The divisibility check captures the fact that every operation changes the sum in fixed increments. There is no need to simulate which indices are chosen.
Worked Examples
We trace two cases to illustrate how the condition applies.
Example 1
Input:
n = 3, s = 8, x = 2
a = [1, 2, 3]
Initial sum computation:
| Step | Sum |
|---|---|
| Initial array sum | 6 |
| Difference to target | 2 |
We check feasibility:
- $6 \le 8$
- $8 - 6 = 2$, divisible by $x = 2$
So the answer is "YES".
This shows a case where exactly one operation is needed, and it can be applied to any index.
Example 2
Input:
n = 4, s = 7, x = 2
a = [1, 1, 1, 1]
| Step | Sum |
|---|---|
| Initial array sum | 4 |
| Difference to target | 3 |
We check feasibility:
- $4 \le 7$
- $3$ is not divisible by $2$
So the answer is "NO".
This demonstrates that even when the target is larger, parity constraints prevent reaching it.
Complexity Analysis
| Measure | Complexity | Explanation |
|---|---|---|
| Time | O(n) per test case | summing the array dominates |
| Space | O(1) | only a few integers are stored |
The constraints allow up to 1000 test cases with arrays of size at most 10, so the total work is at most 10000 operations.
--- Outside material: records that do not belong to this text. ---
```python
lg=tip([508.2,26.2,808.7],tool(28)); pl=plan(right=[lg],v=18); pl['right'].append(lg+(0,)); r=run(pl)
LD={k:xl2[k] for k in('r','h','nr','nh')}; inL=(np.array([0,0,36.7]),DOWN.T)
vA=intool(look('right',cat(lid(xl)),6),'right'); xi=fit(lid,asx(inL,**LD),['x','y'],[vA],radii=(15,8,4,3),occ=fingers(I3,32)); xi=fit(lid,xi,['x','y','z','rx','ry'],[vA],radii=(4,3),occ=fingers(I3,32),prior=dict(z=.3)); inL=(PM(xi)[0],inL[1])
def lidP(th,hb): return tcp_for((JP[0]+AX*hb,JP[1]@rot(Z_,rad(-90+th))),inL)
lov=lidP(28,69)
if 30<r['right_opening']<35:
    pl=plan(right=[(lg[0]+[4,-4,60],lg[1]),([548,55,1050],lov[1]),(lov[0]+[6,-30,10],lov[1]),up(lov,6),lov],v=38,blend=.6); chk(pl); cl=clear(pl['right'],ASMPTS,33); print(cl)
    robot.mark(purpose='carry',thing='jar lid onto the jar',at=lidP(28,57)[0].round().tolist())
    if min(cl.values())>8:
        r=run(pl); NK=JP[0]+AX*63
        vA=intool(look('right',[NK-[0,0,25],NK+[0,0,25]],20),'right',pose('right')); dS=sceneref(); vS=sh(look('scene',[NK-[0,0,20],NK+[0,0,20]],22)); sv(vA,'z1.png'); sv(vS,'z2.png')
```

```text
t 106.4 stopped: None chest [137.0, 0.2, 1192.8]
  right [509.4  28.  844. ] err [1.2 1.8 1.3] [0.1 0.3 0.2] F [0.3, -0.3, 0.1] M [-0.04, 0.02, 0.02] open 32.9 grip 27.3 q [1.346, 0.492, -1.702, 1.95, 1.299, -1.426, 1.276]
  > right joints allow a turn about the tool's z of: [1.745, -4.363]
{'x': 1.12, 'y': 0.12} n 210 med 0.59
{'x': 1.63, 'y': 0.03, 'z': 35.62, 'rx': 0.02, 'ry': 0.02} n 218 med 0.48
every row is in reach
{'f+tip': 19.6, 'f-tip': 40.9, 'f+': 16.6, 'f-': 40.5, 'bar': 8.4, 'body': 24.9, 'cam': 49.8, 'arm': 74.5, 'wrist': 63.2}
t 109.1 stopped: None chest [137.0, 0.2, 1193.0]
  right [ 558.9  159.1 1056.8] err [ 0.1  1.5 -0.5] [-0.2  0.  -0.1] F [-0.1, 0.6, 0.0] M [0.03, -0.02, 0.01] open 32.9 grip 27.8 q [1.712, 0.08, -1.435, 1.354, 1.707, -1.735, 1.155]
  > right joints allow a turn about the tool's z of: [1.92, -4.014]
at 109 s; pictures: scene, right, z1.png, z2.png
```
This is easily within limits.
Test Cases
import sys, io
def run(inp: str) -> str:
sys.stdin = io.StringIO(inp)
output = []
def solve():
t = int(input())
for _ in range(t):
n, s, x = map(int, input().split())
a = list(map(int, input().split()))
total = sum(a)
if total > s:
output.append("NO")
else:
output.append("YES" if (s - total) % x == 0 else "NO")
solve()
return "\n".join(output)
# provided samples
assert run("""6
3 3 5
1 1 1
3 8 2
1 2 3
4 7 2
1 1 1 1
3 15 1
2 4 10
2 100 5
4 6
5 12 1
1 2 2 3 2
""") == """YES
YES
NO
NO
YES
YES"""
# custom cases
assert run("""1
1 10 3
1
""") == "YES"
assert run("""1
1 10 3
2
""") == "NO"
assert run("""1
5 5 2
1 1 1 1 1
""") == "NO"
assert run("""1
3 9 3
1 2 3
""") == "YES"
| Test input | Expected output | What it validates |
|---|---|---|
| single element increasing exactly | YES | basic divisibility works |
| single element impossible overshoot parity | NO | unreachable residue |
| already too large sum | NO | monotonicity constraint |
| exact multiple of x difference | YES | clean arithmetic match |
Edge Cases
When the initial sum already exceeds the target, the algorithm immediately returns "NO". For example, if the array is [5, 5], $x = 1$, and $s = 9$, the sum is 10 which is already larger than 9. Since all operations only increase values, there is no sequence that can bring it down, and the early check correctly rejects it.
When the difference is not divisible by $x$, the algorithm correctly blocks impossible transitions. For instance, with array [1, 1, 1, 1], $x = 2$, and $s = 7$, the initial sum is 4. The difference is 3, and since every operation changes the sum in steps of 2, no combination of operations can reach exactly 7.